Elected President Joe Biden speaks on January 14 in Wilmington, Delaware.
Photographer: Alex Wong / Getty Images
Photographer: Alex Wong / Getty Images
President Joe Biden, president, has proposed reviewing the rules for coronavirus vaccines and opening more websites to receive shots, but his plan to improve U.S. vaccinations largely retains the legs of the Trump administration’s system.
Prior to the remarks in Wilmington, Delaware, Biden’s office announced changes he would make to increase the vaccination rate. His promises are vague over timelines and reinforce Biden’s previous warnings that there will be no quick fix.
“We did not encounter it overnight. And we will not get out of it overnight either, ”said Biden. “We are staying in a very dark winter.”
Biden and his assistants have been increasingly critical of the deployment of the vaccine for the Trump administration, which so far has not met vaccination targets. But the president-elect’s plan comes down to a review of Trump’s effort, not a rewriting.
‘The explosion of the vaccine in the United States has been a sad failure so far, ‘he said. According to him, five changes will help the US reach its goal of 100 million doses in its first 100 days.
“You have my word: we will get the operation right,” he said.
As president, Biden will encourage states to abandon a complex series of priority groups used to drive out vaccinations and instead focus on shooting essential workers and everyone over the age of 65, according to an announcement from its transition office on Friday. He plans to set up community vaccination centers and mobile clinics and try to make shots available at pharmacies.
The implementation of priority groups was driven by science, but ‘was too rigid and confusing’, Biden said. “There are tens of millions of doses of vaccine that sit unused in freezers across the country, while people who want it cannot get vaccinated,” he said.

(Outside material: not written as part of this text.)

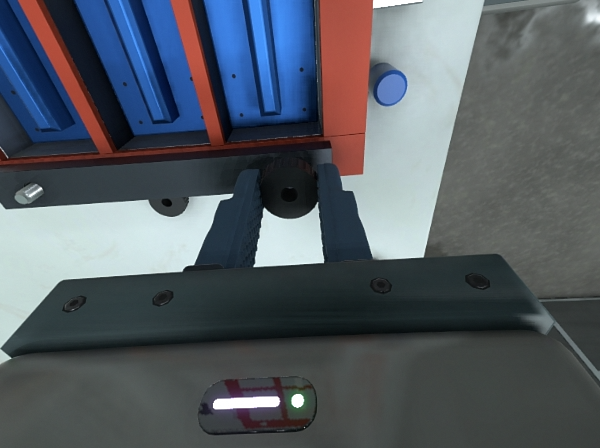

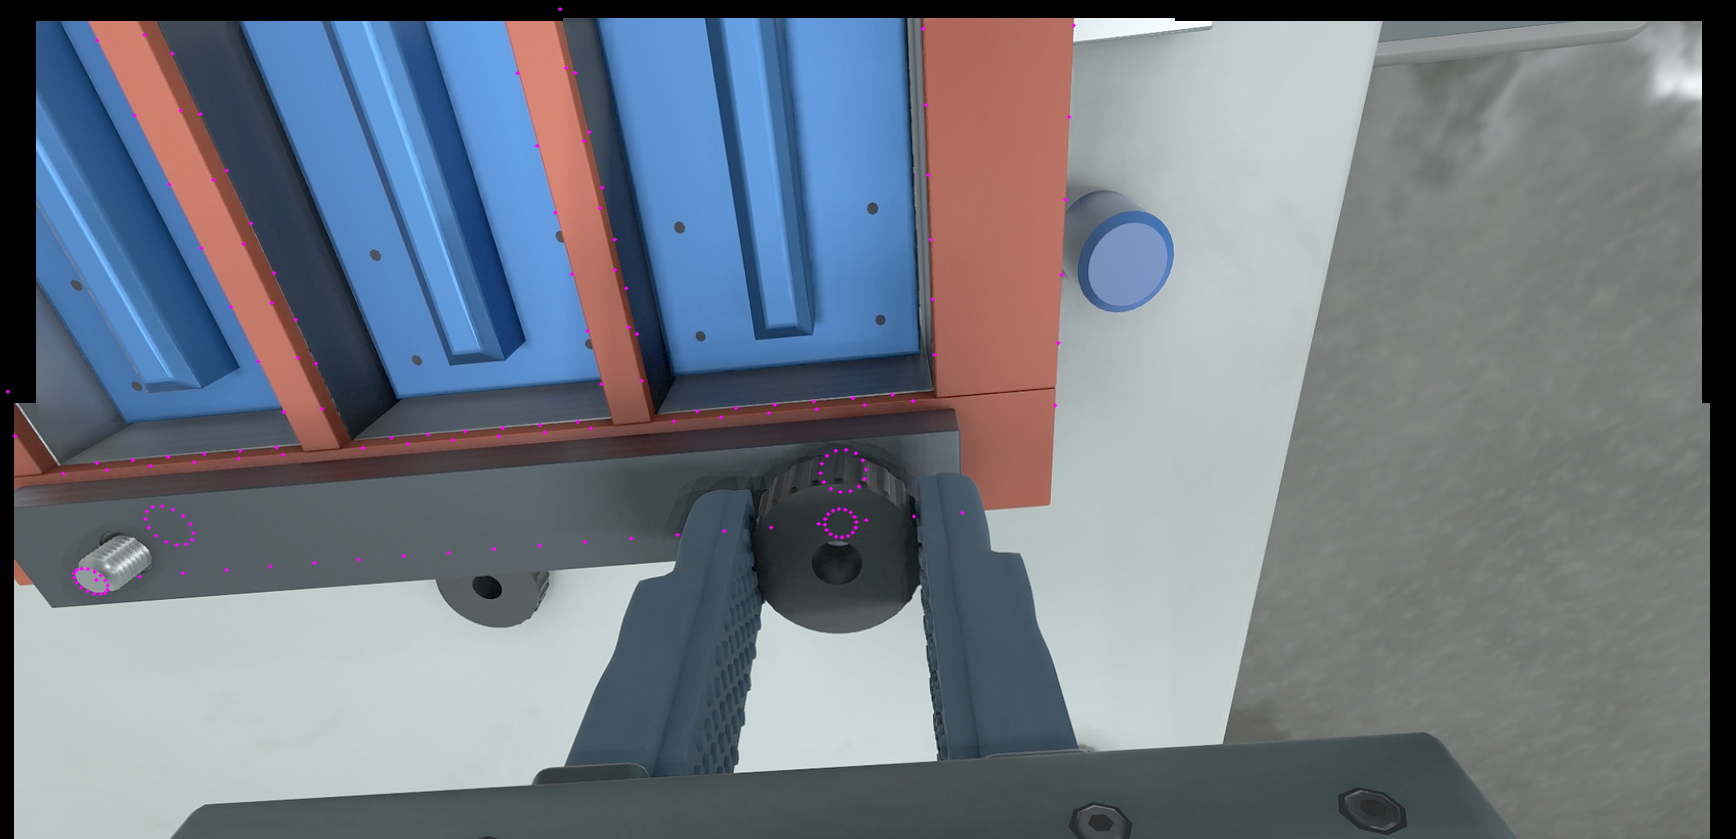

He said he would instruct the Federal Emergency Management Agency to set up, on the first day of office, community vaccination centers, in places like gyms, sports stadiums and community centers. ‘Mobile clinics moving from community to community’ will partner with local healthcare professionals to get vaccinations to ‘hard to reach’ communities, he said.
Biden’s administration will also work more closely with pharmacies to administer vaccines, although it was not clear how he would improve the partnerships they have already entered into with the government.
Biden also said he would use the Defense Production Act to increase the manufacture of vaccines and the necessities needed to administer them, such as vials and needles. The announcement contained few details.
“I have asked the team already and we have identified the suppliers who are willing to work with our teams,” he said.
His fourth change, he said, is a previously announced plan to release more first-dose vaccines and keep less in reserve for second-dose. The Trump administration has announced that it will make this change itself this week. Biden said his administration would not change the recommended dosing schedules, which should give people a booster shot up to three or four weeks after their first dose.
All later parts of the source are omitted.